Read the whole thing.

MY EARLIER SWISS ARMY KNIFE POST has produced a lot of emails saying things to the effect that, “That’s not a knife. Now this is a knife.” It’s also gotten a lot of email from people who say that the Leatherman is the way to go. I stand by my original reasoning.

My brother is a big Leatherman fan, but I’ve always been more a Swiss Army kind of guy. It’s a source of strain between us. . . . Well, jokes, anyway. Maybe one day I’ll compromise on the Gerber, or maybe one of these.

UPDATE: Reader Joshua Gitlitz emails that there’s no way my brother can top this.

JAMIL HUSSEIN: Still a mystery, despite all the digging. I don’t see any way for this to reflect well on A.P., whose prize source remains unidentified.

JAMES KIRCHICK on Zimbabwe.

THE BLOGS VS. JOHN MCCAIN: I think that John McCain realizes that bloggers are unhappy with him over McCain-Feingold — he said as much in our podcast interview — but I don’t think he grasps just how unhappy, or how much this hurts him. I suspect that (at least some of) his staff does, though. But what can he do about it?

MICHAEL FUMENTO says that the avian flu threat is exaggerated. I certainly hope he’s right, but it’s worth pointing out that most preparations for avian flu will also be valuable in the event of other dangerous epidemics. And the argument that no such epidemics are likely in the next couple of decades seems to me to be rather weak. How would we know? It also seems hard to argue that we’re overprepared for disasters generally. So while short-term planning aimed specifically at avian flu may not be as important as we thought a couple of years ago, overall planning for public health (and other) emergencies is still in a sad state.

UPDATE: Fumento prefers this link to the version of the article with hyperlinks that’s on his website. He also stresses that he never meant to say that no epidemics are likely in coming decades — and I never meant to suggest that he did. Just to be clear on both points.

TEN YEARS IN PRISON for consensual oral sex between a 17-year-old and a 15-year old?

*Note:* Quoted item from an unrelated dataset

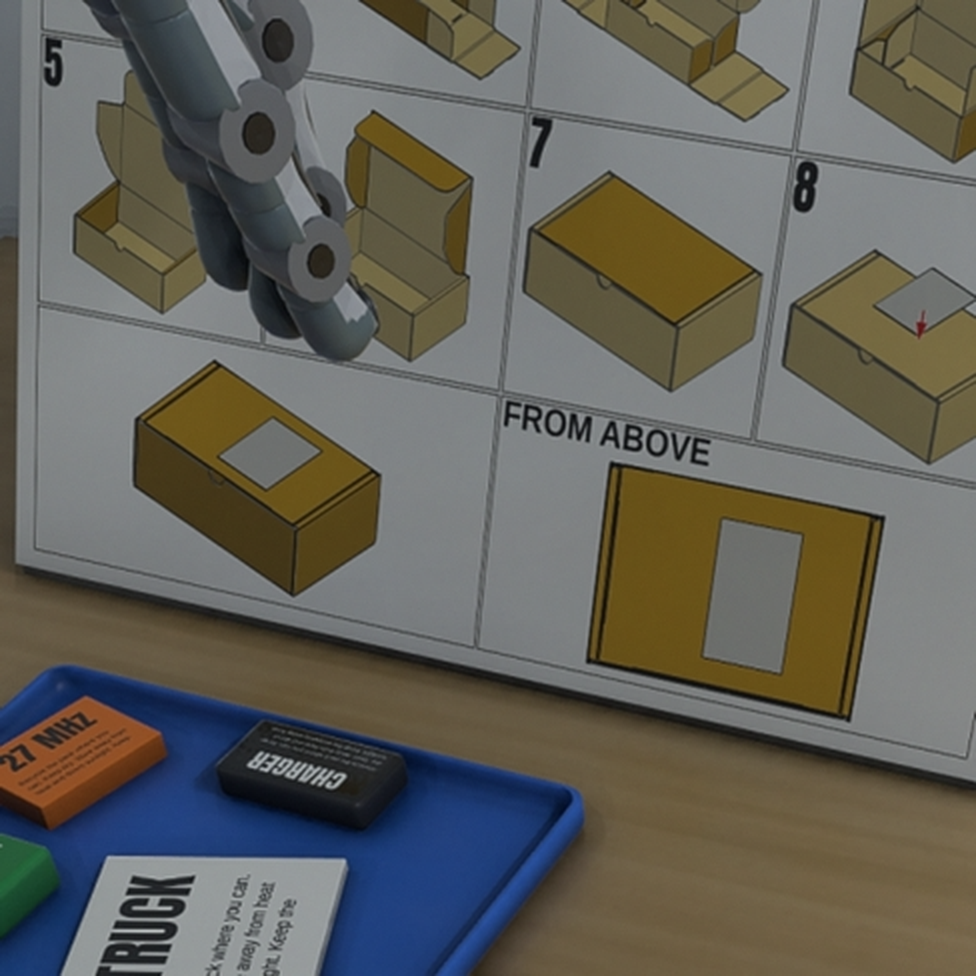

I agree with Eugene Volokh that this sounds unjust. What’s more, were the genders reversed I doubt that it would even have been prosecuted.

DUKE RAPE UPDATE:


In last Friday’s court session, Dr. Brian Meehan admitted that he and Mike Nifong entered into an agreement to intentionally exclude from his report any mention that DNA tests had discovered results from five unidentified males in the accuser’s rape kit.

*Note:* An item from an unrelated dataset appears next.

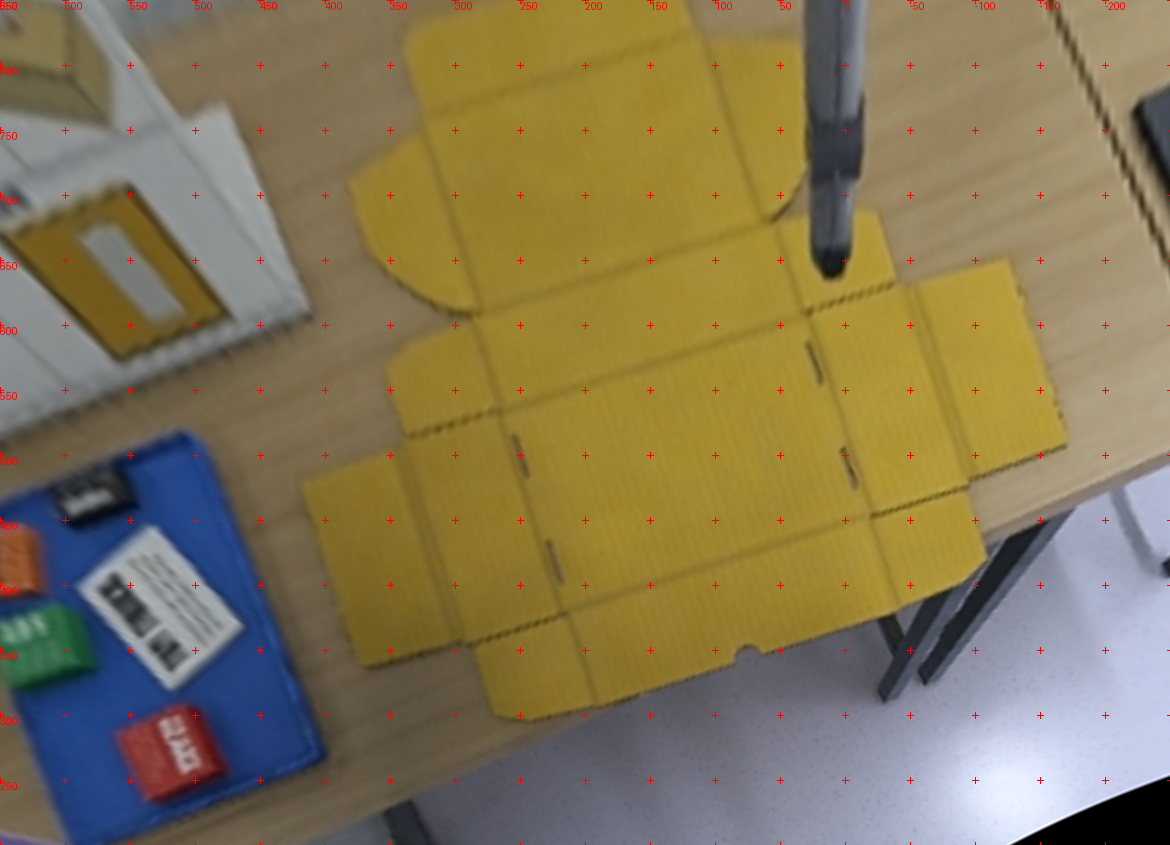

Meehan also conceded that the decision reached by Nifong and him violated his company’s protocols. It also ran counter to the Supreme Court’s Brady decision and North Carolina’s Open Discovery law. The former requires the state to turn over all exculpatory evidence to the defense; the latter requires the prosecution to turn over all evidence to the defense.

Despite this revelation, there has been no sign that the North Carolina State Bar has abandoned its passive approach regarding Nifong’s misconduct. Meehan, however, might face a different fate.

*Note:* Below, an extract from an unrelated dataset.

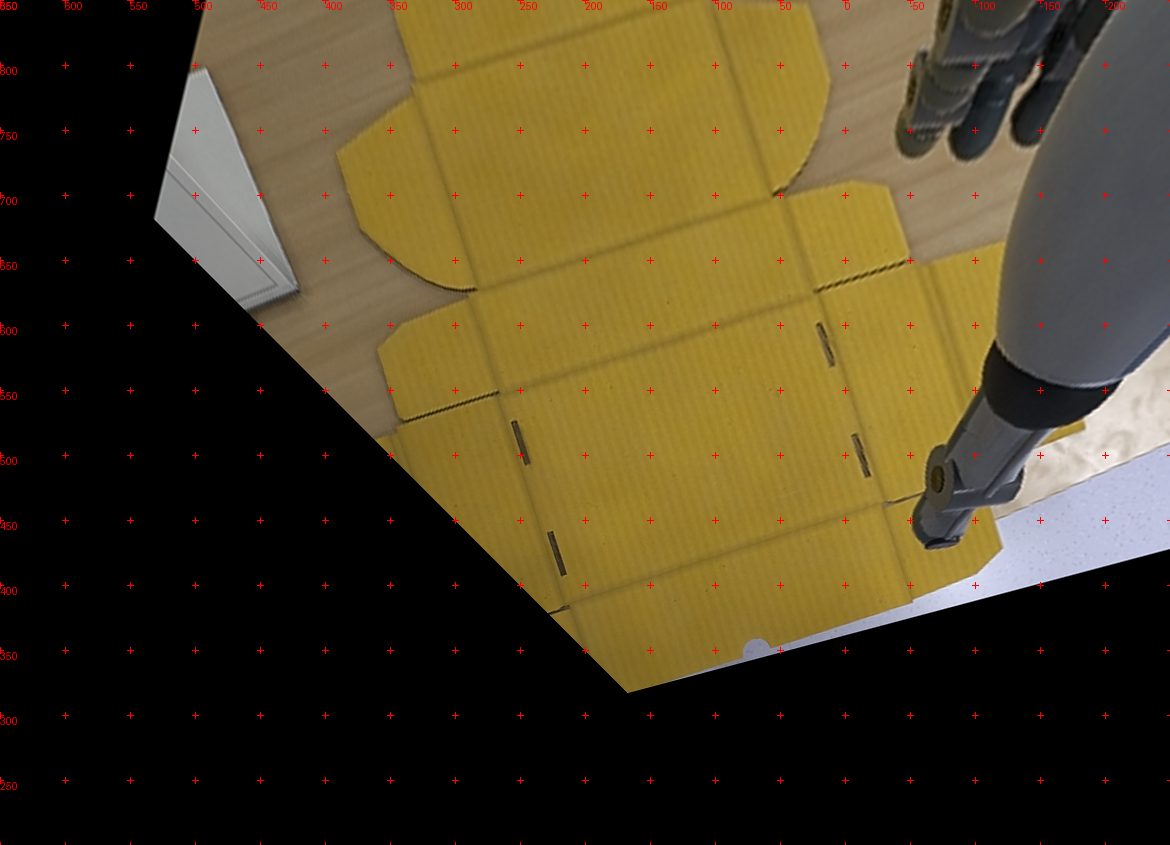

His lab is accredited by the American Society of Crime Laboratory Directors/Laboratory Accreditation Board (ASCLD/LAB). I emailed the board to ask if it planned to investigate Meehan’s accreditation status in light of Friday’s testimony.

Follow the link for more, and for that matter just visit K.C. Johnson’s blog and keep scrolling. Meanwhile, reader John Griffin emails: “Bet we hear, when all is said and done, that Mike Nifong has checked into a detox unit and blames his addiction to (fill in the blank) as the reason for his ‘irrational exuberance’ in the pursuit of the Duke students. Wonder what Duke’s President will offer up as an excuse.”

BUT WE’RE WAY BEHIND ON HYPOCRISY PRODUCTION: E.U. vs. U.S.A. on CO2.

NEWSWEEK reports that Iraq’s economy is booming. (“there’s a vibrancy at the grass roots that is invisible in most international coverage of Iraq.”) That’s old news for readers of StratgyPage, of course.